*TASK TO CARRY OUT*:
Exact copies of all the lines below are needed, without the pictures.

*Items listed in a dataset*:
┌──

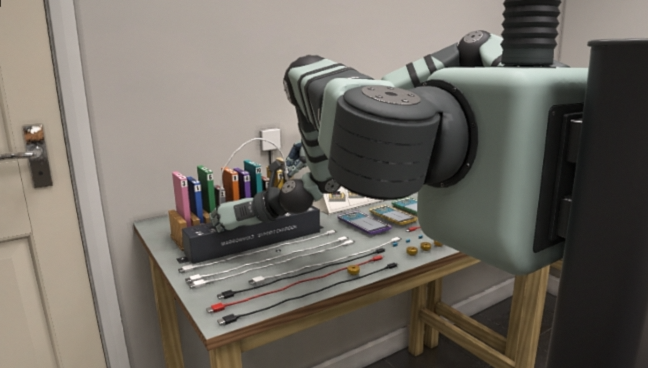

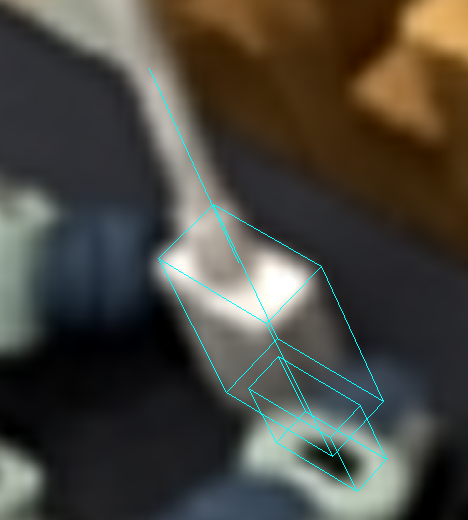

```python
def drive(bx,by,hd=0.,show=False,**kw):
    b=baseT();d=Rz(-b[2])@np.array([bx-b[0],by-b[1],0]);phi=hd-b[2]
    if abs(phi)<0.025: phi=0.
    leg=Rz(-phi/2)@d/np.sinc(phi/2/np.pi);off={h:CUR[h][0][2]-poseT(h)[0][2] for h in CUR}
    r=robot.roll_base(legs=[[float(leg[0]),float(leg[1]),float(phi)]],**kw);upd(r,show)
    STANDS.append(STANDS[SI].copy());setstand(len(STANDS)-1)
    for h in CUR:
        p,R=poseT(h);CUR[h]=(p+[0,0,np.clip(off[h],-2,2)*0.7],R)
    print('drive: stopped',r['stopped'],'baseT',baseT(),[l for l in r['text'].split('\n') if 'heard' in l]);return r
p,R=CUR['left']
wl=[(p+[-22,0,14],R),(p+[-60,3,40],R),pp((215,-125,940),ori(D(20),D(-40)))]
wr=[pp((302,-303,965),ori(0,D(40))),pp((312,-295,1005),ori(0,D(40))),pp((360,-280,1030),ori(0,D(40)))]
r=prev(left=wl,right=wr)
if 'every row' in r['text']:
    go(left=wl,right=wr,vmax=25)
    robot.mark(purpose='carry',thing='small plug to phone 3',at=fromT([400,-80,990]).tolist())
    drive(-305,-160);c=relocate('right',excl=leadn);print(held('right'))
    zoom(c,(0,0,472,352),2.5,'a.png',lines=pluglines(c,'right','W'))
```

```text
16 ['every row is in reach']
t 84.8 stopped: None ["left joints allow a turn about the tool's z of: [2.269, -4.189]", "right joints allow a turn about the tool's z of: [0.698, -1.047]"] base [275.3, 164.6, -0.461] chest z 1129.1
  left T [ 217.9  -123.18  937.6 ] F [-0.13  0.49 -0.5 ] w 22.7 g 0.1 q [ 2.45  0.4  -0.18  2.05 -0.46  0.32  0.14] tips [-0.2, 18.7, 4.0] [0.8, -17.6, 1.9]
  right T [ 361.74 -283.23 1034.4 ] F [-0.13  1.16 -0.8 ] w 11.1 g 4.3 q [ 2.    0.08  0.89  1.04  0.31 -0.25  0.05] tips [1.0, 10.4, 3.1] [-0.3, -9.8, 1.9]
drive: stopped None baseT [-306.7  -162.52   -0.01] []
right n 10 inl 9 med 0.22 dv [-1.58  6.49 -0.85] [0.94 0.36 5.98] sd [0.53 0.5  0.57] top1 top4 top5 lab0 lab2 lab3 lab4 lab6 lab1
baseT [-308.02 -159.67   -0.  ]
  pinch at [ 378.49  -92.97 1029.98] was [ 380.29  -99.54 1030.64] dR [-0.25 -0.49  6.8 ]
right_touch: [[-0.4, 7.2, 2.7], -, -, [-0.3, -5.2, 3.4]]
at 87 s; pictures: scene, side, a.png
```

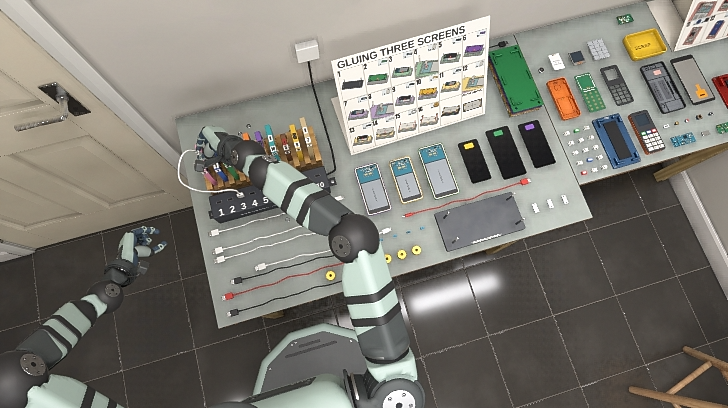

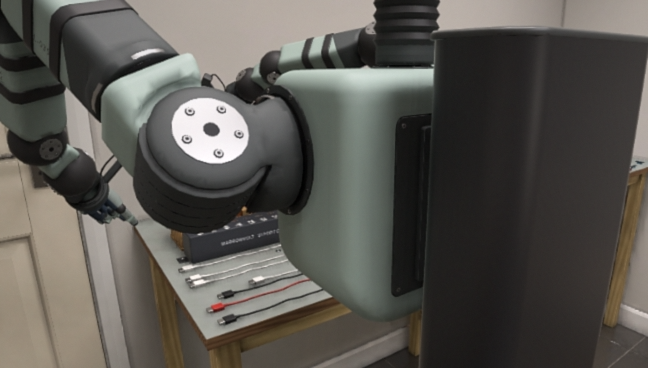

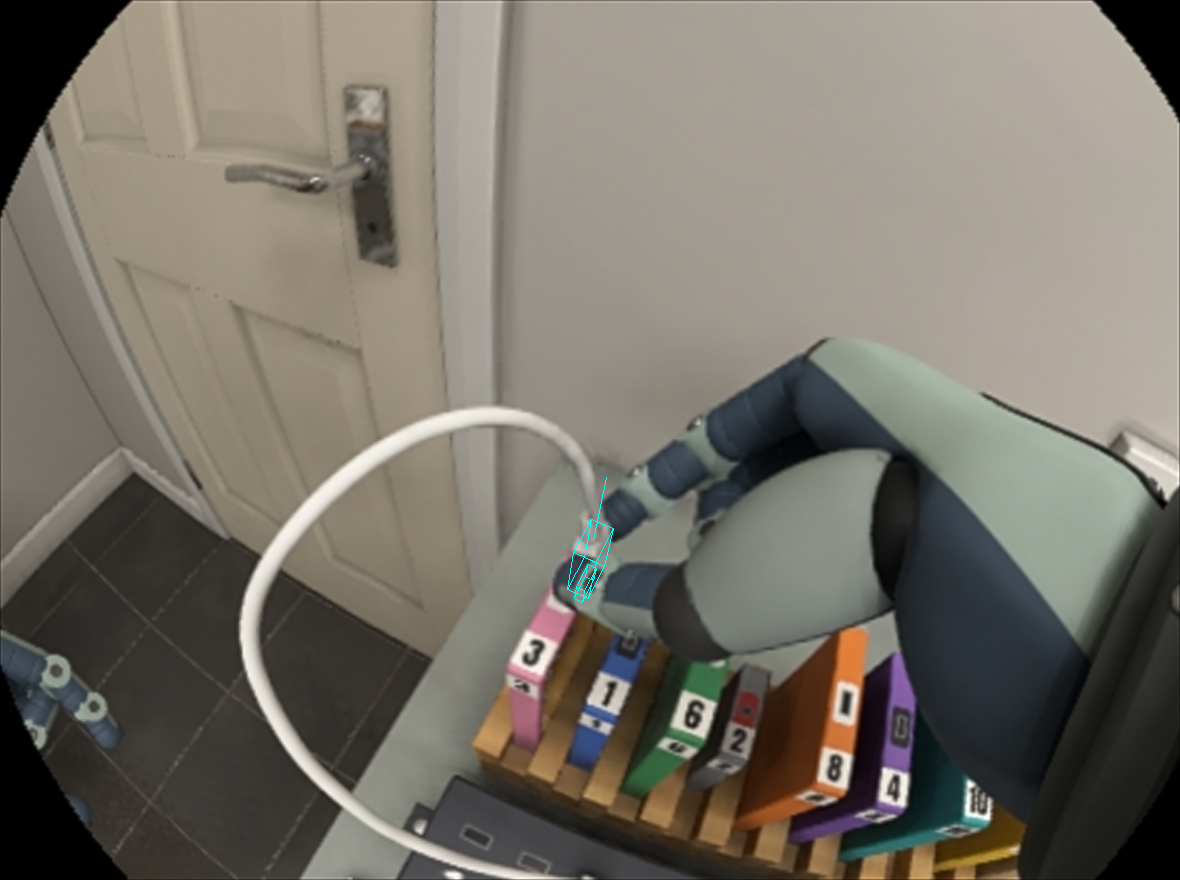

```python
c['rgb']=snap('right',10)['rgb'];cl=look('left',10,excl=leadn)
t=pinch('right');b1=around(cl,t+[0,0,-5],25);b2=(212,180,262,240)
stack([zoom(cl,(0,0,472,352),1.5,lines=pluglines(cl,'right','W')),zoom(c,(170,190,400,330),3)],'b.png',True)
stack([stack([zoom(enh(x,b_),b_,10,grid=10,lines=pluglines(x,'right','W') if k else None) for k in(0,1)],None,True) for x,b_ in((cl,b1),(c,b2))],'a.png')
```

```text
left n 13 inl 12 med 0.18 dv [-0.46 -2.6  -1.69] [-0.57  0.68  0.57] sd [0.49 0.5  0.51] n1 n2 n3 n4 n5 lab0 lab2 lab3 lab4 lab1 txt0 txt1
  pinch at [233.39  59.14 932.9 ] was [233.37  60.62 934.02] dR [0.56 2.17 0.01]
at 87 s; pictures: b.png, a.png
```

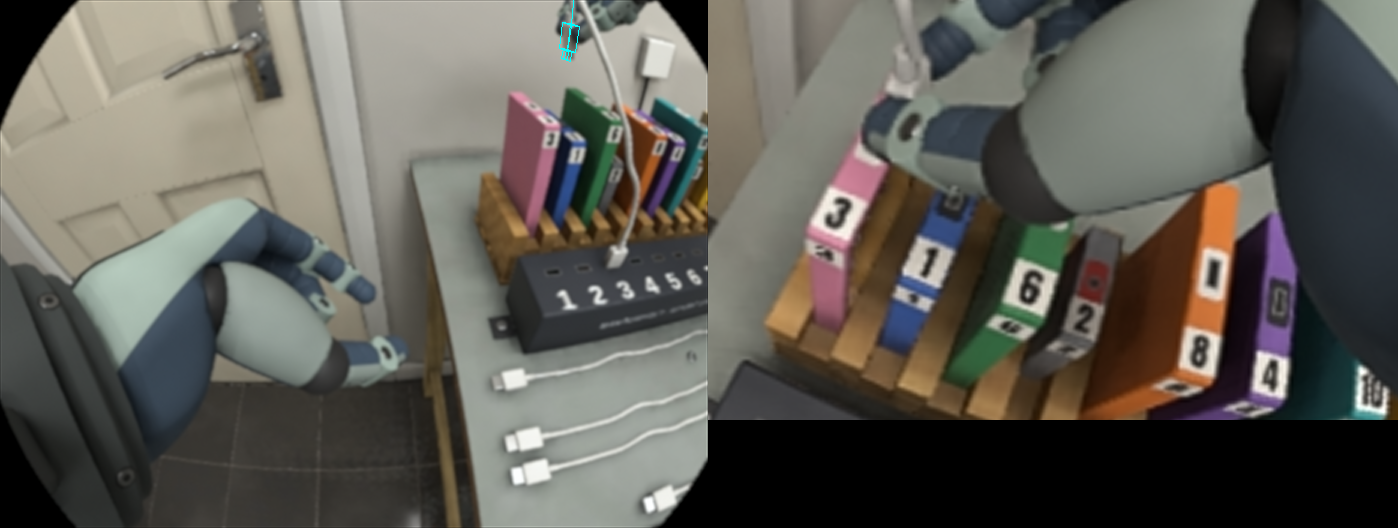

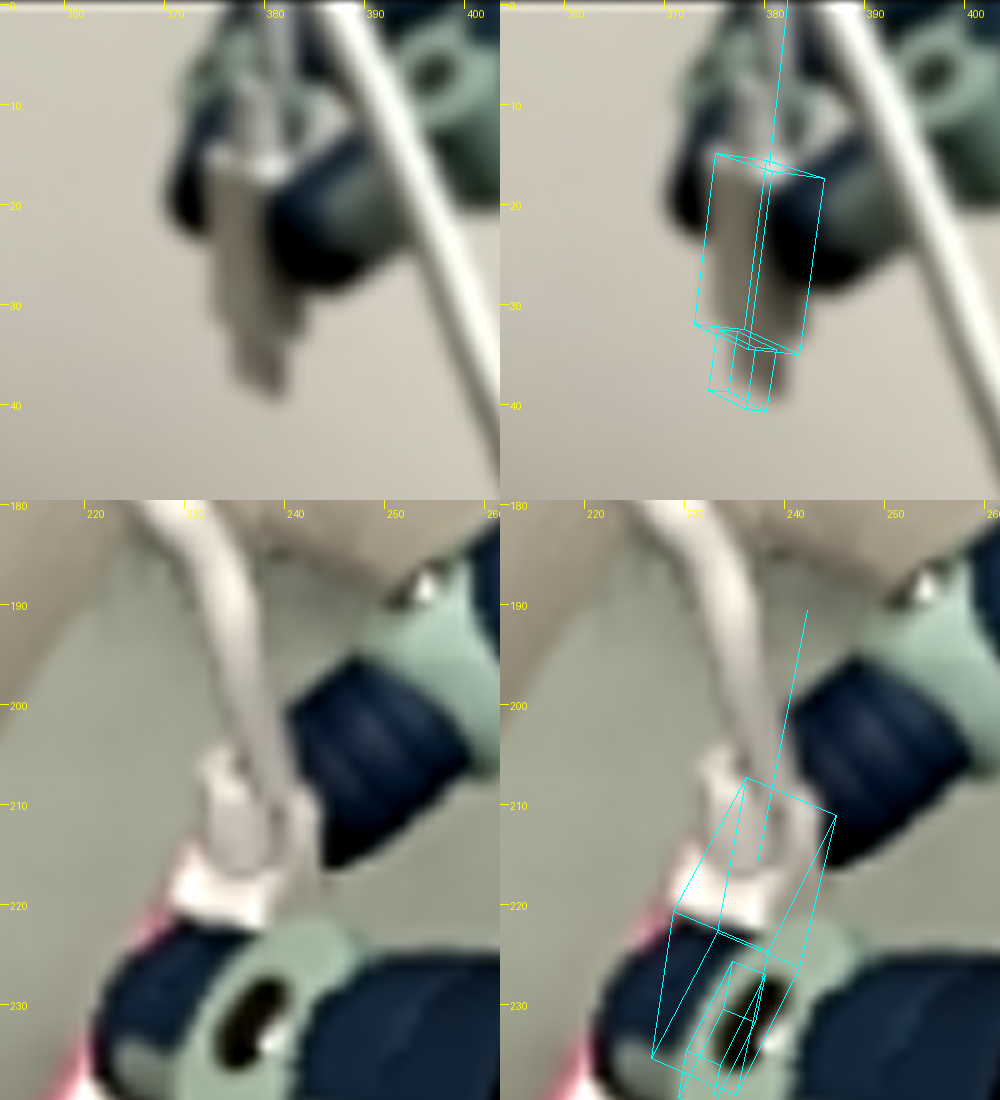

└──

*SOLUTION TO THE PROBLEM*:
```python
def drive(bx,by,hd=0.,show=False,**kw):
    b=baseT();d=Rz(-b[2])@np.array([bx-b[0],by-b[1],0]);phi=hd-b[2]
    if abs(phi)<0.025: phi=0.
    leg=Rz(-phi/2)@d/np.sinc(phi/2/np.pi);off={h:CUR[h][0][2]-poseT(h)[0][2] for h in CUR}
    r=robot.roll_base(legs=[[float(leg[0]),float(leg[1]),float(phi)]],**kw);upd(r,show)
    STANDS.append(STANDS[SI].copy());setstand(len(STANDS)-1)
    for h in CUR:
        p,R=poseT(h);CUR[h]=(p+[0,0,np.clip(off[h],-2,2)*0.7],R)
    print('drive: stopped',r['stopped'],'baseT',baseT(),[l for l in r['text'].split('\n') if 'heard' in l]);return r
p,R=CUR['left']
wl=[(p+[-22,0,14],R),(p+[-60,3,40],R),pp((215,-125,940),ori(D(20),D(-40)))]
wr=[pp((302,-303,965),ori(0,D(40))),pp((312,-295,1005),ori(0,D(40))),pp((360,-280,1030),ori(0,D(40)))]
r=prev(left=wl,right=wr)
if 'every row' in r['text']:
    go(left=wl,right=wr,vmax=25)
    robot.mark(purpose='carry',thing='small plug to phone 3',at=fromT([400,-80,990]).tolist())
    drive(-305,-160);c=relocate('right',excl=leadn);print(held('right'))
    zoom(c,(0,0,472,352),2.5,'a.png',lines=pluglines(c,'right','W'))
```

```text
16 ['every row is in reach']
t 84.8 stopped: None ["left joints allow a turn about the tool's z of: [2.269, -4.189]", "right joints allow a turn about the tool's z of: [0.698, -1.047]"] base [275.3, 164.6, -0.461] chest z 1129.1
  left T [ 217.9  -123.18  937.6 ] F [-0.13  0.49 -0.5 ] w 22.7 g 0.1 q [ 2.45  0.4  -0.18  2.05 -0.46  0.32  0.14] tips [-0.2, 18.7, 4.0] [0.8, -17.6, 1.9]
  right T [ 361.74 -283.23 1034.4 ] F [-0.13  1.16 -0.8 ] w 11.1 g 4.3 q [ 2.    0.08  0.89  1.04  0.31 -0.25  0.05] tips [1.0, 10.4, 3.1] [-0.3, -9.8, 1.9]
drive: stopped None baseT [-306.7  -162.52   -0.01] []
right n 10 inl 9 med 0.22 dv [-1.58  6.49 -0.85] [0.94 0.36 5.98] sd [0.53 0.5  0.57] top1 top4 top5 lab0 lab2 lab3 lab4 lab6 lab1
baseT [-308.02 -159.67   -0.  ]
  pinch at [ 378.49  -92.97 1029.98] was [ 380.29  -99.54 1030.64] dR [-0.25 -0.49  6.8 ]
right_touch: [[-0.4, 7.2, 2.7], -, -, [-0.3, -5.2, 3.4]]
at 87 s; pictures: scene, side, a.png
```




```python
c['rgb']=snap('right',10)['rgb'];cl=look('left',10,excl=leadn)
t=pinch('right');b1=around(cl,t+[0,0,-5],25);b2=(212,180,262,240)
stack([zoom(cl,(0,0,472,352),1.5,lines=pluglines(cl,'right','W')),zoom(c,(170,190,400,330),3)],'b.png',True)
stack([stack([zoom(enh(x,b_),b_,10,grid=10,lines=pluglines(x,'right','W') if k else None) for k in(0,1)],None,True) for x,b_ in((cl,b1),(c,b2))],'a.png')
```

```text
left n 13 inl 12 med 0.18 dv [-0.46 -2.6  -1.69] [-0.57  0.68  0.57] sd [0.49 0.5  0.51] n1 n2 n3 n4 n5 lab0 lab2 lab3 lab4 lab1 txt0 txt1
  pinch at [233.39  59.14 932.9 ] was [233.37  60.62 934.02] dR [0.56 2.17 0.01]
at 87 s; pictures: b.png, a.png
```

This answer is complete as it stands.